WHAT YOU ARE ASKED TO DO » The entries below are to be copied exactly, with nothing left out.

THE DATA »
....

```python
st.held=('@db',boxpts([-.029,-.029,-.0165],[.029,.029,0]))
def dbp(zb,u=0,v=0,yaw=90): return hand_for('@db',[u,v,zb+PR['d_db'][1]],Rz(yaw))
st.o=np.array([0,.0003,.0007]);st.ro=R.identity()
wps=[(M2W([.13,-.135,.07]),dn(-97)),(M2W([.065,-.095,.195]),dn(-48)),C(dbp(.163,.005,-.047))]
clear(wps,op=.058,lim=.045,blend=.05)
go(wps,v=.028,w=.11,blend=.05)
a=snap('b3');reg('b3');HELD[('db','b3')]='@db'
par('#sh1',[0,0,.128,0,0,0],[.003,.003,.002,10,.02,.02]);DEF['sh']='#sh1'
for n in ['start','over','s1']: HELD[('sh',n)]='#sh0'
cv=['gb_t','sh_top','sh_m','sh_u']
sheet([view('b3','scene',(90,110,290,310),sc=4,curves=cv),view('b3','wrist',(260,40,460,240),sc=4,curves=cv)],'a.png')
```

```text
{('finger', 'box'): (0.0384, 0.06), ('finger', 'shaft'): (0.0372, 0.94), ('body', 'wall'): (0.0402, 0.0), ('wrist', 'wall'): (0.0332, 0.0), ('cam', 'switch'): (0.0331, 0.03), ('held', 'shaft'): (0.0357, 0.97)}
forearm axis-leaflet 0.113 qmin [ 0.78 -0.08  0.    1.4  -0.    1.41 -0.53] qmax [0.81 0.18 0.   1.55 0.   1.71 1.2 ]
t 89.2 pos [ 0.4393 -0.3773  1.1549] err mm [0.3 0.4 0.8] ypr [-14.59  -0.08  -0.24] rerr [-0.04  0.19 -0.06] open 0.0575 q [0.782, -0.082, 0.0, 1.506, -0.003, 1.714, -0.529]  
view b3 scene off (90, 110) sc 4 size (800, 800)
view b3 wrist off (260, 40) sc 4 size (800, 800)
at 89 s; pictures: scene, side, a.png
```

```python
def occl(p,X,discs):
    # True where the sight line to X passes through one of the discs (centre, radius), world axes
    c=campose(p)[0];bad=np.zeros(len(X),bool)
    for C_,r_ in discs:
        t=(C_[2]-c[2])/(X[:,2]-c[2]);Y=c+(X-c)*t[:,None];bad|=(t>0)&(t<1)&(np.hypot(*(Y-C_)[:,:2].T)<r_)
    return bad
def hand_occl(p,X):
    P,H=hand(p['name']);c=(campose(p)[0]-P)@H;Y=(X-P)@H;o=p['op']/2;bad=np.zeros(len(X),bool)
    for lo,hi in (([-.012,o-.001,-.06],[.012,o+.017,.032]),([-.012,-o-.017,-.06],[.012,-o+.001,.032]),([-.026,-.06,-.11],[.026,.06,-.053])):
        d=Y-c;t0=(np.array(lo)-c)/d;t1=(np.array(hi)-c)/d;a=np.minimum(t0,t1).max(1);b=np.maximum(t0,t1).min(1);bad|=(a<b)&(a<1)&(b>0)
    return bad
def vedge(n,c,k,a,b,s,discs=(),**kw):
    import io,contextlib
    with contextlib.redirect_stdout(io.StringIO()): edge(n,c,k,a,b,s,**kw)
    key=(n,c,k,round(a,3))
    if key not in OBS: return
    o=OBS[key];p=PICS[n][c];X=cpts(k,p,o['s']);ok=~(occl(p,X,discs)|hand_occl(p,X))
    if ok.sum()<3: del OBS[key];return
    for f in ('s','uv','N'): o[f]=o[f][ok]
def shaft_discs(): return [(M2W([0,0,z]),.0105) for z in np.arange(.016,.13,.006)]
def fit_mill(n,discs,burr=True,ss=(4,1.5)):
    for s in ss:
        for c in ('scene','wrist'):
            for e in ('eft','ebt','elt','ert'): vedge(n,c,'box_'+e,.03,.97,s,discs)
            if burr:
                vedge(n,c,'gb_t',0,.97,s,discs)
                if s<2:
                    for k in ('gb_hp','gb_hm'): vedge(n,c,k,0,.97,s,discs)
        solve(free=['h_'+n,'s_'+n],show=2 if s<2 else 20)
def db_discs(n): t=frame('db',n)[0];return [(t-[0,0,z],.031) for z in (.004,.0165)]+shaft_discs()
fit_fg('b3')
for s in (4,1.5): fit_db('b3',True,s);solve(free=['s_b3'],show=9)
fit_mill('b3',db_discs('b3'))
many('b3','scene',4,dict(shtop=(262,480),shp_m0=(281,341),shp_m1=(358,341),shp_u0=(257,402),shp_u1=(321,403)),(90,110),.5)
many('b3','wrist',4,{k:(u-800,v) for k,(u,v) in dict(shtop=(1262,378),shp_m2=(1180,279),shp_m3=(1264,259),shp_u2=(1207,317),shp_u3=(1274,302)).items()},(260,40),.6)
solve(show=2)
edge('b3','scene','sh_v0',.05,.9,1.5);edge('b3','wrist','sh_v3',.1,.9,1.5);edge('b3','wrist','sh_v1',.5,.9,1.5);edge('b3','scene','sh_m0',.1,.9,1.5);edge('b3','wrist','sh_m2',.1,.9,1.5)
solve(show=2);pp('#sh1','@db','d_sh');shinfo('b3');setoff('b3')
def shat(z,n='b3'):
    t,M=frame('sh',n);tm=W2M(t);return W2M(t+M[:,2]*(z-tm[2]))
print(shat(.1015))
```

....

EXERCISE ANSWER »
```python
st.held=('@db',boxpts([-.029,-.029,-.0165],[.029,.029,0]))
def dbp(zb,u=0,v=0,yaw=90): return hand_for('@db',[u,v,zb+PR['d_db'][1]],Rz(yaw))
st.o=np.array([0,.0003,.0007]);st.ro=R.identity()
wps=[(M2W([.13,-.135,.07]),dn(-97)),(M2W([.065,-.095,.195]),dn(-48)),C(dbp(.163,.005,-.047))]
clear(wps,op=.058,lim=.045,blend=.05)
go(wps,v=.028,w=.11,blend=.05)
a=snap('b3');reg('b3');HELD[('db','b3')]='@db'
par('#sh1',[0,0,.128,0,0,0],[.003,.003,.002,10,.02,.02]);DEF['sh']='#sh1'
for n in ['start','over','s1']: HELD[('sh',n)]='#sh0'
cv=['gb_t','sh_top','sh_m','sh_u']
sheet([view('b3','scene',(90,110,290,310),sc=4,curves=cv),view('b3','wrist',(260,40,460,240),sc=4,curves=cv)],'a.png')
```

```text
{('finger', 'box'): (0.0384, 0.06), ('finger', 'shaft'): (0.0372, 0.94), ('body', 'wall'): (0.0402, 0.0), ('wrist', 'wall'): (0.0332, 0.0), ('cam', 'switch'): (0.0331, 0.03), ('held', 'shaft'): (0.0357, 0.97)}
forearm axis-leaflet 0.113 qmin [ 0.78 -0.08  0.    1.4  -0.    1.41 -0.53] qmax [0.81 0.18 0.   1.55 0.   1.71 1.2 ]
t 89.2 pos [ 0.4393 -0.3773  1.1549] err mm [0.3 0.4 0.8] ypr [-14.59  -0.08  -0.24] rerr [-0.04  0.19 -0.06] open 0.0575 q [0.782, -0.082, 0.0, 1.506, -0.003, 1.714, -0.529]  
view b3 scene off (90, 110) sc 4 size (800, 800)
view b3 wrist off (260, 40) sc 4 size (800, 800)
at 89 s; pictures: scene, side, a.png
```

```python
def occl(p,X,discs):
    # True where the sight line to X passes through one of the discs (centre, radius), world axes
    c=campose(p)[0];bad=np.zeros(len(X),bool)
    for C_,r_ in discs:
        t=(C_[2]-c[2])/(X[:,2]-c[2]);Y=c+(X-c)*t[:,None];bad|=(t>0)&(t<1)&(np.hypot(*(Y-C_)[:,:2].T)<r_)
    return bad
def hand_occl(p,X):
    P,H=hand(p['name']);c=(campose(p)[0]-P)@H;Y=(X-P)@H;o=p['op']/2;bad=np.zeros(len(X),bool)
    for lo,hi in (([-.012,o-.001,-.06],[.012,o+.017,.032]),([-.012,-o-.017,-.06],[.012,-o+.001,.032]),([-.026,-.06,-.11],[.026,.06,-.053])):
        d=Y-c;t0=(np.array(lo)-c)/d;t1=(np.array(hi)-c)/d;a=np.minimum(t0,t1).max(1);b=np.maximum(t0,t1).min(1);bad|=(a<b)&(a<1)&(b>0)
    return bad
def vedge(n,c,k,a,b,s,discs=(),**kw):
    import io,contextlib
    with contextlib.redirect_stdout(io.StringIO()): edge(n,c,k,a,b,s,**kw)
    key=(n,c,k,round(a,3))
    if key not in OBS: return
    o=OBS[key];p=PICS[n][c];X=cpts(k,p,o['s']);ok=~(occl(p,X,discs)|hand_occl(p,X))
    if ok.sum()<3: del OBS[key];return
    for f in ('s','uv','N'): o[f]=o[f][ok]
def shaft_discs(): return [(M2W([0,0,z]),.0105) for z in np.arange(.016,.13,.006)]
def fit_mill(n,discs,burr=True,ss=(4,1.5)):
    for s in ss:
        for c in ('scene','wrist'):
            for e in ('eft','ebt','elt','ert'): vedge(n,c,'box_'+e,.03,.97,s,discs)
            if burr:
                vedge(n,c,'gb_t',0,.97,s,discs)
                if s<2:
                    for k in ('gb_hp','gb_hm'): vedge(n,c,k,0,.97,s,discs)
        solve(free=['h_'+n,'s_'+n],show=2 if s<2 else 20)
def db_discs(n): t=frame('db',n)[0];return [(t-[0,0,z],.031) for z in (.004,.0165)]+shaft_discs()
fit_fg('b3')
for s in (4,1.5): fit_db('b3',True,s);solve(free=['s_b3'],show=9)
fit_mill('b3',db_discs('b3'))
many('b3','scene',4,dict(shtop=(262,480),shp_m0=(281,341),shp_m1=(358,341),shp_u0=(257,402),shp_u1=(321,403)),(90,110),.5)
many('b3','wrist',4,{k:(u-800,v) for k,(u,v) in dict(shtop=(1262,378),shp_m2=(1180,279),shp_m3=(1264,259),shp_u2=(1207,317),shp_u3=(1274,302)).items()},(260,40),.6)
solve(show=2)
edge('b3','scene','sh_v0',.05,.9,1.5);edge('b3','wrist','sh_v3',.1,.9,1.5);edge('b3','wrist','sh_v1',.5,.9,1.5);edge('b3','scene','sh_m0',.1,.9,1.5);edge('b3','wrist','sh_m2',.1,.9,1.5)
solve(show=2);pp('#sh1','@db','d_sh');shinfo('b3');setoff('b3')
def shat(z,n='b3'):
    t,M=frame('sh',n);tm=W2M(t);return W2M(t+M[:,2]*(z-tm[2]))
print(shat(.1015))
```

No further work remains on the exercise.